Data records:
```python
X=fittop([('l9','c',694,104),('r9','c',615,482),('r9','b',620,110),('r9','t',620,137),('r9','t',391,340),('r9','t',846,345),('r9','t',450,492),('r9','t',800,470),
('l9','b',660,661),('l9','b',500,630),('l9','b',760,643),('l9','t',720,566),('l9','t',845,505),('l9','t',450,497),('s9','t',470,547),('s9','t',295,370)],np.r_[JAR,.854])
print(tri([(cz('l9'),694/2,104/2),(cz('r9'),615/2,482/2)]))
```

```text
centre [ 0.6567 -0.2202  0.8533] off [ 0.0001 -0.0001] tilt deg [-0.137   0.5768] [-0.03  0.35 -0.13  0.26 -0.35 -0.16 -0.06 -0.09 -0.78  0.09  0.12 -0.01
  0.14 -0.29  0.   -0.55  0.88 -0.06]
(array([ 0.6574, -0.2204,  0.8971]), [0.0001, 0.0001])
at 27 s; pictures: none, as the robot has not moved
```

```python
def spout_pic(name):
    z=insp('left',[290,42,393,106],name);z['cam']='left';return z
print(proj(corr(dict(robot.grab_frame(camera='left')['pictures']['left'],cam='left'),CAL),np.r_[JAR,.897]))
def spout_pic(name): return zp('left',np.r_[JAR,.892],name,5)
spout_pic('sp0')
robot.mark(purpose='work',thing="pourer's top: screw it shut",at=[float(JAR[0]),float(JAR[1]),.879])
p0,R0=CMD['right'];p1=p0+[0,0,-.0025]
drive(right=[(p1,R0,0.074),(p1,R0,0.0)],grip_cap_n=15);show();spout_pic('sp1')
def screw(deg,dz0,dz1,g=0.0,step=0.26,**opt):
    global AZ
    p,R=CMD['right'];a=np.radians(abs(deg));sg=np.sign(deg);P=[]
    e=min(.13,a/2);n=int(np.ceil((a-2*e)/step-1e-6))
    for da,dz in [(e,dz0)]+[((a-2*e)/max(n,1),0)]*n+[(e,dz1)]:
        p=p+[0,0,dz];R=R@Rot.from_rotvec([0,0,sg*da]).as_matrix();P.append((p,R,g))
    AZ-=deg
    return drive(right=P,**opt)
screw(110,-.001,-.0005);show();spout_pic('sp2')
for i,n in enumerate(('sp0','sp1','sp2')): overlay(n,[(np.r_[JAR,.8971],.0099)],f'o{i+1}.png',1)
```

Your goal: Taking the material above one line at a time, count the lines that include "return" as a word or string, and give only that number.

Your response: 3